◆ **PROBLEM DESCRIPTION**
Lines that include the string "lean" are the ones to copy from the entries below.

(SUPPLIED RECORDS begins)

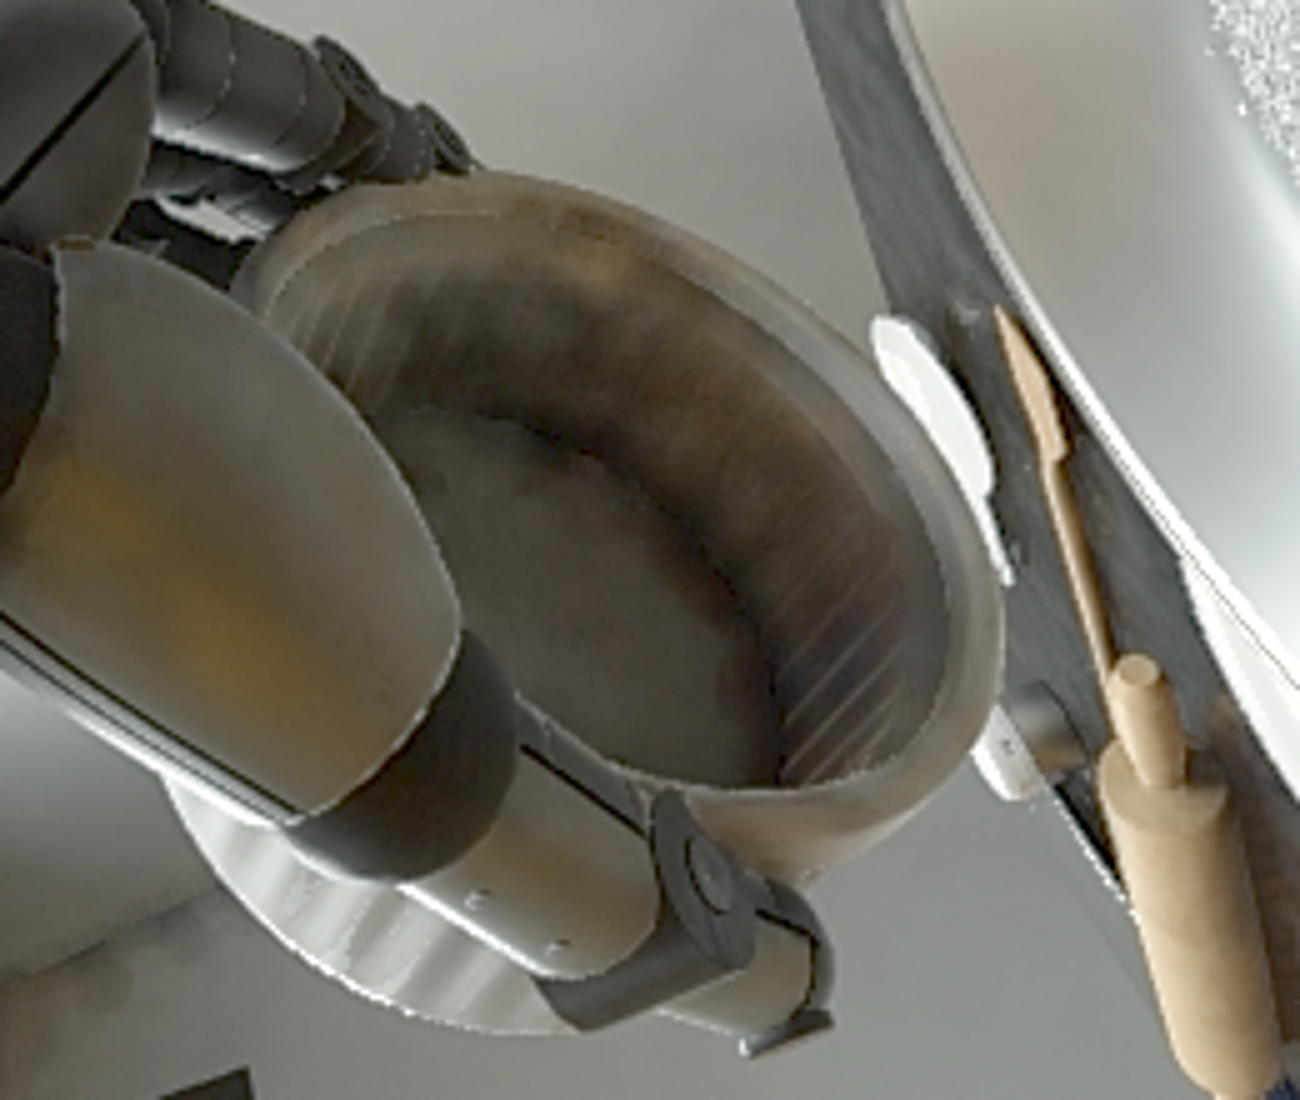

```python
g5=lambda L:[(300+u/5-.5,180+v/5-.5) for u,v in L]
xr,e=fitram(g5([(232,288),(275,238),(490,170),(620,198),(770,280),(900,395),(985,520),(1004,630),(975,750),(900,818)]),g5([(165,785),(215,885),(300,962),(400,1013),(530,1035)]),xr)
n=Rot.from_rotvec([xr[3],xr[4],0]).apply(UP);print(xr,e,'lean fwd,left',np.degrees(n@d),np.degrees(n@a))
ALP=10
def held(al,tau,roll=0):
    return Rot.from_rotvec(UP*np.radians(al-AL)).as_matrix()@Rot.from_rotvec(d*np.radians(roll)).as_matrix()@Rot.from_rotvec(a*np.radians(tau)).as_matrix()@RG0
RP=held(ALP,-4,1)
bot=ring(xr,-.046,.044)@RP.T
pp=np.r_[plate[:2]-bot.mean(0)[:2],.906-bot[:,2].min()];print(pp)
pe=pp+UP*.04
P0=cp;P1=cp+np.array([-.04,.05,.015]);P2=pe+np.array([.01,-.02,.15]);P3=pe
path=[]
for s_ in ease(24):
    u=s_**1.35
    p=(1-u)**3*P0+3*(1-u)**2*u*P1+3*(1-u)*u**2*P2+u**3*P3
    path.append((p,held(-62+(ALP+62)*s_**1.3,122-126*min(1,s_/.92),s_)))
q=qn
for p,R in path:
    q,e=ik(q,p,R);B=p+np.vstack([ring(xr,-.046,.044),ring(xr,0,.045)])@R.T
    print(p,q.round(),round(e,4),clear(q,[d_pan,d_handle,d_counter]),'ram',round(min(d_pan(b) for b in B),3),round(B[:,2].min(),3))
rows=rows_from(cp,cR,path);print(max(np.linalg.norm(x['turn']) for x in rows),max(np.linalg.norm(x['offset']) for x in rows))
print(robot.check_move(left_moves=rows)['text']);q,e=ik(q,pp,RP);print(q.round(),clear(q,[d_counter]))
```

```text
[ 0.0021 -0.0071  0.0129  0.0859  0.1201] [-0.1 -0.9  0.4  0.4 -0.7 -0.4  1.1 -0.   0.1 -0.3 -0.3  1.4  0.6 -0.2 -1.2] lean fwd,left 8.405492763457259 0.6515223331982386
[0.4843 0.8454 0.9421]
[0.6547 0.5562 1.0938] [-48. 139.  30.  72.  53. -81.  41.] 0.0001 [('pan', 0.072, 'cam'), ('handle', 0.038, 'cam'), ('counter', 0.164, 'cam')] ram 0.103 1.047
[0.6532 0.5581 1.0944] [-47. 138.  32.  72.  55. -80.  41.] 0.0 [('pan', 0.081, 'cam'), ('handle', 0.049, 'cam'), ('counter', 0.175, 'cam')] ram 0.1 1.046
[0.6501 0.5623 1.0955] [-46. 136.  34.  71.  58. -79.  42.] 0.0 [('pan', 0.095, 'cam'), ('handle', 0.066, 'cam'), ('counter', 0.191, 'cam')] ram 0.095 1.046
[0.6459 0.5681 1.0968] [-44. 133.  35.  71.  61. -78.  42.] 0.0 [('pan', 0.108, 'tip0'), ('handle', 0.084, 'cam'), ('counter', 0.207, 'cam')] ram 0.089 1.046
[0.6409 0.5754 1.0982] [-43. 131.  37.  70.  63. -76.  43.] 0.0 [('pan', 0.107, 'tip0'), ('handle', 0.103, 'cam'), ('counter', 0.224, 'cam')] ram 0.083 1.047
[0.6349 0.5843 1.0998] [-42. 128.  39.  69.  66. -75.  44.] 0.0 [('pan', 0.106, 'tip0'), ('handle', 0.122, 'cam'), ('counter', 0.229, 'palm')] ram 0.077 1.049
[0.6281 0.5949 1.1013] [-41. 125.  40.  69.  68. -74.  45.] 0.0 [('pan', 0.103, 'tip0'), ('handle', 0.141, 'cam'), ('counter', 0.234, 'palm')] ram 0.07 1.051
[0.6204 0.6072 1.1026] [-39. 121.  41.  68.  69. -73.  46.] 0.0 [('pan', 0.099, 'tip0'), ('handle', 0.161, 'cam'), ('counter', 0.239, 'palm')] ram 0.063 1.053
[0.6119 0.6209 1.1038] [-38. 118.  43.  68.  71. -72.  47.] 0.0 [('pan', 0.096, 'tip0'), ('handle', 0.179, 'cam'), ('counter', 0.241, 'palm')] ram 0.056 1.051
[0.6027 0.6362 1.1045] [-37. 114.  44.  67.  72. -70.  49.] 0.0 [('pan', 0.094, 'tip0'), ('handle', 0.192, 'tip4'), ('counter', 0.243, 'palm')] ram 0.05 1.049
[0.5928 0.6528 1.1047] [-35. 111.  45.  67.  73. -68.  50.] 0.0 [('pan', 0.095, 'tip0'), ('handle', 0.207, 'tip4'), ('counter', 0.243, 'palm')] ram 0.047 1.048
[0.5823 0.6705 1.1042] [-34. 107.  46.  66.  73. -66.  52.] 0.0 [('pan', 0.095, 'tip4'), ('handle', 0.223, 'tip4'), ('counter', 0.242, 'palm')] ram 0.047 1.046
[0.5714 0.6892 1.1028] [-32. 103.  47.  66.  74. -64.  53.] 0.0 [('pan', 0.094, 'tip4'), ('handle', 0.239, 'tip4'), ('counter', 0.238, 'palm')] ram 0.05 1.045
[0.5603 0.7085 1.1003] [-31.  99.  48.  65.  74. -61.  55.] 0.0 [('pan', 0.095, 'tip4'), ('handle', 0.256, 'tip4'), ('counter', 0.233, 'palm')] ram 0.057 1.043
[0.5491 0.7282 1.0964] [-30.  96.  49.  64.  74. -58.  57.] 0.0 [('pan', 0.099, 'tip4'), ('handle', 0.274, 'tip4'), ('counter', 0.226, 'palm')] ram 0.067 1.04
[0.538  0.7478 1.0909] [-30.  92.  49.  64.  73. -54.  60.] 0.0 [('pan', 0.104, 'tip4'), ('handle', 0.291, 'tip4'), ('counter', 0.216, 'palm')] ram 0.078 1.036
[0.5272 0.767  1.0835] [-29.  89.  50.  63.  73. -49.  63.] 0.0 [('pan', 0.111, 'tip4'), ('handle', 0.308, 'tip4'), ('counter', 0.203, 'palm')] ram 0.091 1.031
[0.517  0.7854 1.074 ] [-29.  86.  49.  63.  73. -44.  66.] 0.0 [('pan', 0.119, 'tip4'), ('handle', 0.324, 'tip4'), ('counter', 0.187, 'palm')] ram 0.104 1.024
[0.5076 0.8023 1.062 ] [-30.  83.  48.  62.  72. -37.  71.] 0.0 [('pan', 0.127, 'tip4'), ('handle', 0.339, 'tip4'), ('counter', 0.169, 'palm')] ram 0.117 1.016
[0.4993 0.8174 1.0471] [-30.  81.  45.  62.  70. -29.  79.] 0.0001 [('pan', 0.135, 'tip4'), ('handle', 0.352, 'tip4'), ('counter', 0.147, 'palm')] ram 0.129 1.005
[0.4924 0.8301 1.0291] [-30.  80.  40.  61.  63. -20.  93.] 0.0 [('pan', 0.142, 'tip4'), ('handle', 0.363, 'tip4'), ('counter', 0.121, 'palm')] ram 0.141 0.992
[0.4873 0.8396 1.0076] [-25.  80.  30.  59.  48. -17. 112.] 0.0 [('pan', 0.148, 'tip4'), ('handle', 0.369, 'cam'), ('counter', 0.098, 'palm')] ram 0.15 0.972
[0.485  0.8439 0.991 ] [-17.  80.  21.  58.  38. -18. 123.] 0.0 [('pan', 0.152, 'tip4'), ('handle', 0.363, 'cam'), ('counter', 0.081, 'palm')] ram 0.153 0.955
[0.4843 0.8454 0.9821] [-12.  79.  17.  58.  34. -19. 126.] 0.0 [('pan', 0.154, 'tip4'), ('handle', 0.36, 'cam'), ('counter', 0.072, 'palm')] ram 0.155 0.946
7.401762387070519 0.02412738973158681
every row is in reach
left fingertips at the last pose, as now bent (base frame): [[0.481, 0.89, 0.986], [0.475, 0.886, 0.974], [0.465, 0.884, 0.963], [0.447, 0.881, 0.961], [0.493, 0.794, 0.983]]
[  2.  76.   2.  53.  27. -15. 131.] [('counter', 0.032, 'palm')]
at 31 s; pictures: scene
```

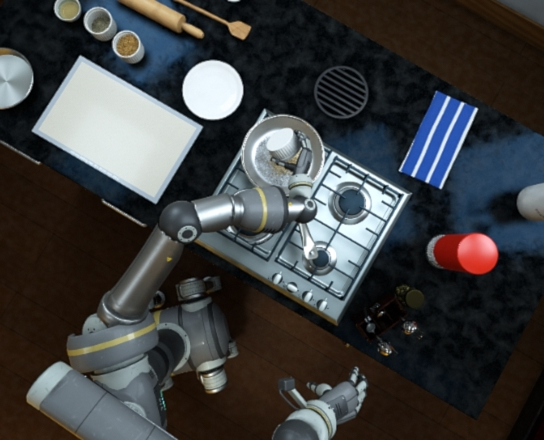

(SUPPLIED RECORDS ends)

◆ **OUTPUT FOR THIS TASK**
n=Rot.from_rotvec([xr[3],xr[4],0]).apply(UP);print(xr,e,'lean fwd,left',np.degrees(n@d),np.degrees(n@a))
[ 0.0021 -0.0071  0.0129  0.0859  0.1201] [-0.1 -0.9  0.4  0.4 -0.7 -0.4  1.1 -0.   0.1 -0.3 -0.3  1.4  0.6 -0.2 -1.2] lean fwd,left 8.405492763457259 0.6515223331982386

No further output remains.